The new drug has its roots in the labors of Chen, who was training to be an oncologist in the 1980s. The lack of effective cancer treatments made it a depressing job. “That’s why I quit clinical practice,” Chen said. He shifted to research, focusing on the role of the immune system in cancer.
For decades scientists have sought to understand why the human immune system sits on the sidelines when cancer invades the body, and how to provoke it to attack cancer cells. Such an approach could target the disease while sparing normal cells, resulting in greater effectiveness and fewer side effects. And because the immune system “remembers” invaders it has encountered, the response to immunotherapy should be long-lasting.
A decade’s research by Chen and colleagues at other institutions found that the interactions of certain proteins and receptors allow tumor cells to disable T cells, the immune system’s main fighters. The tumor cells, Chen said, take advantage of a mechanism that the body uses to prevent damage from prolonged immune responses. In 1991 Chen, then at the Mayo Clinic, discovered B7-H1, a protein that can suppress T cells. Nine years later researchers from Harvard Medical School’s Dana-Farber Cancer Institute and the University of Kyoto found that B7-H1 binds to programmed death 1 (PD-1), a receptor on the surface of T cells. Scientists renamed the B7-H1 protein, calling it PD-L1 to reflect its role as a binding partner for PD-1. Tissues use PD-L1 to turn off the immune response when it’s gone on too long; and, Chen found, PD-L1 is overexpressed in many human tumors.
“Cancer steals this mechanism,” said Chen. Cancer triggers an immune response, which sends T cells to attack the tumor. The tumor, in response to signaling molecules from the T cells, expresses PD-L1, which binds to PD-1 and suppresses the T cells.
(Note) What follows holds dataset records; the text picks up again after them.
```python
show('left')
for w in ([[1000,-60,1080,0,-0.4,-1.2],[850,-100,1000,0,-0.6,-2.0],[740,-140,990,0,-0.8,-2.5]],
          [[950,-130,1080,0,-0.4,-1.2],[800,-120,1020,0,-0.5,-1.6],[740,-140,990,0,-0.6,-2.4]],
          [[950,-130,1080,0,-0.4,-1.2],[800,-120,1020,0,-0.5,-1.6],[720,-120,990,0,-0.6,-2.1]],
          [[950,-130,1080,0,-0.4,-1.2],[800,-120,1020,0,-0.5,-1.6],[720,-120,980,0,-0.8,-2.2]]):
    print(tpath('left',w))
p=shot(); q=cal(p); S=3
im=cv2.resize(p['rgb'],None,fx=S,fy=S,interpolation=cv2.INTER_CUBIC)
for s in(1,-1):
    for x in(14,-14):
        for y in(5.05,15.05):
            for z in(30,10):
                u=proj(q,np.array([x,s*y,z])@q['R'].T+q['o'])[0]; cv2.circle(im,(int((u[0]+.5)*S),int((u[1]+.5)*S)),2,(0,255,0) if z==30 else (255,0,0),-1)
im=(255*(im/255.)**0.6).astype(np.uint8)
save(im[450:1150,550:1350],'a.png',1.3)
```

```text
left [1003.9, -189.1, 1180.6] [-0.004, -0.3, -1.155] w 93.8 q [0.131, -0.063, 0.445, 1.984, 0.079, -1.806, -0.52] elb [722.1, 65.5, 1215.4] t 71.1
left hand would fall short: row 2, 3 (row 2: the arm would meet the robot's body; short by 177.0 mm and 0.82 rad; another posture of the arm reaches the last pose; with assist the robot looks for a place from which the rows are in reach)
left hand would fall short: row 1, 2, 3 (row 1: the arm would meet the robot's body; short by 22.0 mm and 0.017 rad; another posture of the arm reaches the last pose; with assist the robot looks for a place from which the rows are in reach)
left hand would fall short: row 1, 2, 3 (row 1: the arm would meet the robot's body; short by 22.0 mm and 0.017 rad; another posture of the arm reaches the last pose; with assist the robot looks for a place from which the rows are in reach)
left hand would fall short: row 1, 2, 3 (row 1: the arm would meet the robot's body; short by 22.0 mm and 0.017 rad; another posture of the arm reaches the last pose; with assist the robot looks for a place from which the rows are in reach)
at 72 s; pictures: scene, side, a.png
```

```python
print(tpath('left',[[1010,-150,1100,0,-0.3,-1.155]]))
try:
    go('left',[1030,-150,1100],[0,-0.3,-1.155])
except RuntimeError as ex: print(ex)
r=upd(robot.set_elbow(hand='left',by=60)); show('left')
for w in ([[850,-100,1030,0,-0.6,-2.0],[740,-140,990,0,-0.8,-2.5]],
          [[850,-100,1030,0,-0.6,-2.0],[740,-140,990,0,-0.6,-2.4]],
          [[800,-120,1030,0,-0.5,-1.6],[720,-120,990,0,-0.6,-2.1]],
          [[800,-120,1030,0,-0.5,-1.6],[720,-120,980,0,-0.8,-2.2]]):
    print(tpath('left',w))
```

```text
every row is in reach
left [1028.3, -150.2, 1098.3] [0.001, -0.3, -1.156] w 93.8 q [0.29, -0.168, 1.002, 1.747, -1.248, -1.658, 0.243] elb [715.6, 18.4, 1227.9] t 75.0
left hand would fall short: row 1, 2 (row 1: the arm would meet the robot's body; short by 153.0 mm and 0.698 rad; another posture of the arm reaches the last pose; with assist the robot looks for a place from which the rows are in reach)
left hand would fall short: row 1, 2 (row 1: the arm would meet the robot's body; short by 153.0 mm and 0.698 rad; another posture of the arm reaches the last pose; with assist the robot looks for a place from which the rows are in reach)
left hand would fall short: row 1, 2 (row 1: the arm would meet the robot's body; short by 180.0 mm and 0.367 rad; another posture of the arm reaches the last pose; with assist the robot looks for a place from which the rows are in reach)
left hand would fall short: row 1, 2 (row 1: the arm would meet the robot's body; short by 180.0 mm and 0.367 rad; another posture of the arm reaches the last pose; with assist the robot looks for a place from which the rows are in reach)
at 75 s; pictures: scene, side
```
BMS-936558 blocks the PD-1 binding site and keeps PD-L1 at bay.
Tests on tumor samples from the recent trial revealed that tumors that did not express PD-L1 did not respond to treatment, while 36 percent of PD-L1-positive tumors showed a response. That suggests that PD-L1 may serve as a biomarker to identify patients who will benefit from anti-PD-1 drugs. There are side effects of PD-1 blockage—in the current trial, three patients died of drug-related lung inflammation—but Chen thinks that adverse effects can be managed.
Jedd D. Wolchok, M.D., Ph.D., of Memorial Sloan-Kettering Cancer Center, who was not involved in the current trial, said that the new results are encouraging for the potential of immunotherapy in the treatment of cancer. Following the success of the drug ipilimumab, which also blocks a molecule expressed on the surface of T cells, the findings are the second clear demonstration that unleashing the immune system can produce durable regressions in cancer.
Although BMS-936558 was effective when used alone, the Yale researchers believe that it will be most useful when combined with other therapies.
“I have patients who have benefited enormously from this drug,” Sznol said. And while current treatments prolong life for months or a couple of years, Sznol said, “these new therapies may eventually offer the possibility of cure.”